Ultrastructural evaluation of bovine embryos produced in vitro vitrified by the cryotop method
Electron microscopy; embryonic cells; cryopreservation.
Agribusiness in Brazil has grown at high rates, supplying the national market and decisively cooperating with exports, especially beef products, positively influencing the Gross Domestic Product (GDP) year after year. With Brazil occupying a prominent position in this sector, it reflects an increase in research requirements and investments to improve quality and, consequently, in numbers, which generate economic development. One of the ways to make this growth viable is in genetic selection, with the improvement of favorable characteristics, through reproductive biotechnologies, such as in vitro production (IVP) and cryopreservation techniques. With the use of these biotechniques it is possible to store the genetic material of a donor for better use of surplus embryos. This study aimed to align the use of Transmission Electron Microscopy (TEM) in the ultrastructural evaluation of bovine embryos produced in fresh in vitro (GF) and after vitrification process in cryotop (GV). 15 embryos per group were fixed.
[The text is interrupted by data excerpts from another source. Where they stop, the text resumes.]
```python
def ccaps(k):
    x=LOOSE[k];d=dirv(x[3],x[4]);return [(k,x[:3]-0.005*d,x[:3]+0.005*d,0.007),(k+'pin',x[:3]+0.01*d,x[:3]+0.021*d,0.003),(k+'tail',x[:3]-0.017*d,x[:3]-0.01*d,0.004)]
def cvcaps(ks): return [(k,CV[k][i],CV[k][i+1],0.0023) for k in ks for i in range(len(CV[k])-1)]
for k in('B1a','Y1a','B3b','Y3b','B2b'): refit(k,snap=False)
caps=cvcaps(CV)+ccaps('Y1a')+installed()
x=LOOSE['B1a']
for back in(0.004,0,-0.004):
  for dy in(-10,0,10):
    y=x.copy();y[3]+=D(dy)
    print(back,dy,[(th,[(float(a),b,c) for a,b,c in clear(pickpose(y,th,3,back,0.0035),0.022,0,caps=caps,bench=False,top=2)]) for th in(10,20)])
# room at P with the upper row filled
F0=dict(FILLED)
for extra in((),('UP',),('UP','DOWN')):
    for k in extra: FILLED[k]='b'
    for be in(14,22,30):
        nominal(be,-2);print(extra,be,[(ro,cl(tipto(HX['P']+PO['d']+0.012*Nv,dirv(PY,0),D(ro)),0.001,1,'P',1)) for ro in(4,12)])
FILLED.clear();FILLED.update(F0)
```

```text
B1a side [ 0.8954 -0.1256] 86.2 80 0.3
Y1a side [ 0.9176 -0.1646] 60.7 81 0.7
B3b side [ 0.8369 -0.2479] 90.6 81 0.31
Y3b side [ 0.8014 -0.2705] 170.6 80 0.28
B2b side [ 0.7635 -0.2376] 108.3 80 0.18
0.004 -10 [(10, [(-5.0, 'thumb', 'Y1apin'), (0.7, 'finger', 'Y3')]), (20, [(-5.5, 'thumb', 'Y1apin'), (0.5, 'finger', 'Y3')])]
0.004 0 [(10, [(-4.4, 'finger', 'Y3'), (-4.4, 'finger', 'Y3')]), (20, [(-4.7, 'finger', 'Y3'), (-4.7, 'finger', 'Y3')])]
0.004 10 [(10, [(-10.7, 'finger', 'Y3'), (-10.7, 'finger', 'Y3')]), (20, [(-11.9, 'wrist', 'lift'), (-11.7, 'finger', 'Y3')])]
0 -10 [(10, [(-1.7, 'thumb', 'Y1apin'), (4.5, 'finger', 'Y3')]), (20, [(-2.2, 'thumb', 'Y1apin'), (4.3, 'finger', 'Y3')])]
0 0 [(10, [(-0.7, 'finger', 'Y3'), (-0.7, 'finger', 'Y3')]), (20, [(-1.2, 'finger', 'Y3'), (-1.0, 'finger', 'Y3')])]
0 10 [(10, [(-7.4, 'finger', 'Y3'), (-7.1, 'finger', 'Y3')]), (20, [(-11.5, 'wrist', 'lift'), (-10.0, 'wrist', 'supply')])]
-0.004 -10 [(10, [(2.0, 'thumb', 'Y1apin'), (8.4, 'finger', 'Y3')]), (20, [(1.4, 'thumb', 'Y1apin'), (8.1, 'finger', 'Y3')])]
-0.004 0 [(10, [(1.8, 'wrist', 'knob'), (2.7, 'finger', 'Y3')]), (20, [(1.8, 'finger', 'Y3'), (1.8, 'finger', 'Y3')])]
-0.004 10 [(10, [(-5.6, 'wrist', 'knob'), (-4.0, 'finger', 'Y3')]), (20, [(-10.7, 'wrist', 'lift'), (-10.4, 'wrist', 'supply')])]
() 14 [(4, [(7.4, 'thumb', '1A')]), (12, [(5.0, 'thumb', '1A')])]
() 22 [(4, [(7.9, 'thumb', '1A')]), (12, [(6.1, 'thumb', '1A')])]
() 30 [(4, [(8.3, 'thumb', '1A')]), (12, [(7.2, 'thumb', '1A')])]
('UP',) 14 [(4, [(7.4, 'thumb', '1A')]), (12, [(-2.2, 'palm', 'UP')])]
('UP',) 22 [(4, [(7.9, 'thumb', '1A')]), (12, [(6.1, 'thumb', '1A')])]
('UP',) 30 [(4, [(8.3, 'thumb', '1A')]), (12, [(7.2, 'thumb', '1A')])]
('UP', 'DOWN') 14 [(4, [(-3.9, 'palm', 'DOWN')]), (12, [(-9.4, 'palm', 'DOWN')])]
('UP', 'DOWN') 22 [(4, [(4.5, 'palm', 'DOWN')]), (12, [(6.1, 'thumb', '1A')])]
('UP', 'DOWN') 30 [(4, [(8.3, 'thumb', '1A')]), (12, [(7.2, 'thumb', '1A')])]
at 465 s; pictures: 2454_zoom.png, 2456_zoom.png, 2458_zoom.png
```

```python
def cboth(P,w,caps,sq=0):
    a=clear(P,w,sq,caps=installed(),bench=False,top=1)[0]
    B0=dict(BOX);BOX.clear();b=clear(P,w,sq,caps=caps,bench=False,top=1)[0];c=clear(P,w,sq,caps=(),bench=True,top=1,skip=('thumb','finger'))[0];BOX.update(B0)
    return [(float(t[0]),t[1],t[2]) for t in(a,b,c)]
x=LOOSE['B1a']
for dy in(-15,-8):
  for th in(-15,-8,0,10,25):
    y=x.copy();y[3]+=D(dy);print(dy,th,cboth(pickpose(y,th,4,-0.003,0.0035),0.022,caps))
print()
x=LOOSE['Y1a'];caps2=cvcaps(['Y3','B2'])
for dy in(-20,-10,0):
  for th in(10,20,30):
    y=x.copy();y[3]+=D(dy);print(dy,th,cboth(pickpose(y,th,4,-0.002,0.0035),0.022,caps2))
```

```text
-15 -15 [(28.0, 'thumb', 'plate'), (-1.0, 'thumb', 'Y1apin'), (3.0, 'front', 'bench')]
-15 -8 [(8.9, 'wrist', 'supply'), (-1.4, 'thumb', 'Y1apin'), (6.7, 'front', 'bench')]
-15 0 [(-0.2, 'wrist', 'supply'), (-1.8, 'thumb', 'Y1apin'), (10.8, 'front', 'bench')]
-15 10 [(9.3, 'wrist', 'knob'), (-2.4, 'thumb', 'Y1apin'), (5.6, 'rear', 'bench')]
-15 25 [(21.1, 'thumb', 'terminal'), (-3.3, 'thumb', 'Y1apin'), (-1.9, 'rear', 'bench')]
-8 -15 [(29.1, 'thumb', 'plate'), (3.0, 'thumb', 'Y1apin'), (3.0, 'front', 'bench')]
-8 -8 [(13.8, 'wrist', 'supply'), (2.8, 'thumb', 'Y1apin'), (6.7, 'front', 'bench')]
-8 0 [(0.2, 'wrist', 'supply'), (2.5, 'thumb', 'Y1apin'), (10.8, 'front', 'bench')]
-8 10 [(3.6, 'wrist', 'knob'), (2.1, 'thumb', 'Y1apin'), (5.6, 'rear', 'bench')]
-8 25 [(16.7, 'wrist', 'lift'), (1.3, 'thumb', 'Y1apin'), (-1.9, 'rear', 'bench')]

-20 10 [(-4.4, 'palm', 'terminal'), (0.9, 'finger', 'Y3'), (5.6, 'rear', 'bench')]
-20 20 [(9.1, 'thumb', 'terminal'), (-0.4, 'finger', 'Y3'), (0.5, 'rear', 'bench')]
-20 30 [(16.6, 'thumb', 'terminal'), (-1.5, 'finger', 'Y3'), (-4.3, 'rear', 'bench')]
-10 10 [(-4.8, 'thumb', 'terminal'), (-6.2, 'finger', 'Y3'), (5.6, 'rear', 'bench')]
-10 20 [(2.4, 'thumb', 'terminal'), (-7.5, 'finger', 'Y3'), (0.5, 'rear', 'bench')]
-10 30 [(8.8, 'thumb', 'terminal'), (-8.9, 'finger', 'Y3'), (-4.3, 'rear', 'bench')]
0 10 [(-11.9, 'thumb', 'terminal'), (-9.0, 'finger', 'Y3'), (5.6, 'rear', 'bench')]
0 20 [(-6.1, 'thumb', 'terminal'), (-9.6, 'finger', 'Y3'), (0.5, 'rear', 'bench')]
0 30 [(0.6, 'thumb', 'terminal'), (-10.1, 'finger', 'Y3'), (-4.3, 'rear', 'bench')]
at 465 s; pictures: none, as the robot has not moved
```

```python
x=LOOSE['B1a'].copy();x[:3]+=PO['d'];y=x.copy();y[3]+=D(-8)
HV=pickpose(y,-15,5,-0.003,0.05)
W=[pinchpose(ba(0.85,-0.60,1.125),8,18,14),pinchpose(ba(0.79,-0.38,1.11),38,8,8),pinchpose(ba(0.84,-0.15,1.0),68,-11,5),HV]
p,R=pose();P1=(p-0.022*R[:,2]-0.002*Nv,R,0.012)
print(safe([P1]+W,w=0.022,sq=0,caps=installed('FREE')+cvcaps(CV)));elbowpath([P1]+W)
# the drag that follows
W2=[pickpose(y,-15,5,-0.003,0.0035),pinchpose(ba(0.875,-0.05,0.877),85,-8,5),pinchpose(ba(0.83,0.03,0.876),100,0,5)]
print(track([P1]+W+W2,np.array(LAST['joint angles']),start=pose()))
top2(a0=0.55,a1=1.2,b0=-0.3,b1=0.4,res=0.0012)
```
Each embryo was fixed separately, making ultrathin cuts and placed in an ideal medium for MET evaluation. This method gave relevance to the morphological analysis of mitochondria and their cristae, as well as demonstrating changes in the endoplasmic reticulum, golgi complex, microvilli in the trophectoderm and integrity of the zona pellucida after chemical treatments used during the vitrification process with cryotop. It was concluded that the cryotop vitrification process can cause ultrastructural alterations such as intracellular disorganization, dilation of organelles such as mitochondrial cristae, RER, REL and a decrease in the presence of ribosomes in the RER, since the morphological data visualized here in this experiment suggested that the maintenance of functional embryo viability after cryotop vitrification was maintained, making vitrification a method that, despite the stress on its organelles, maintained embryonic viability.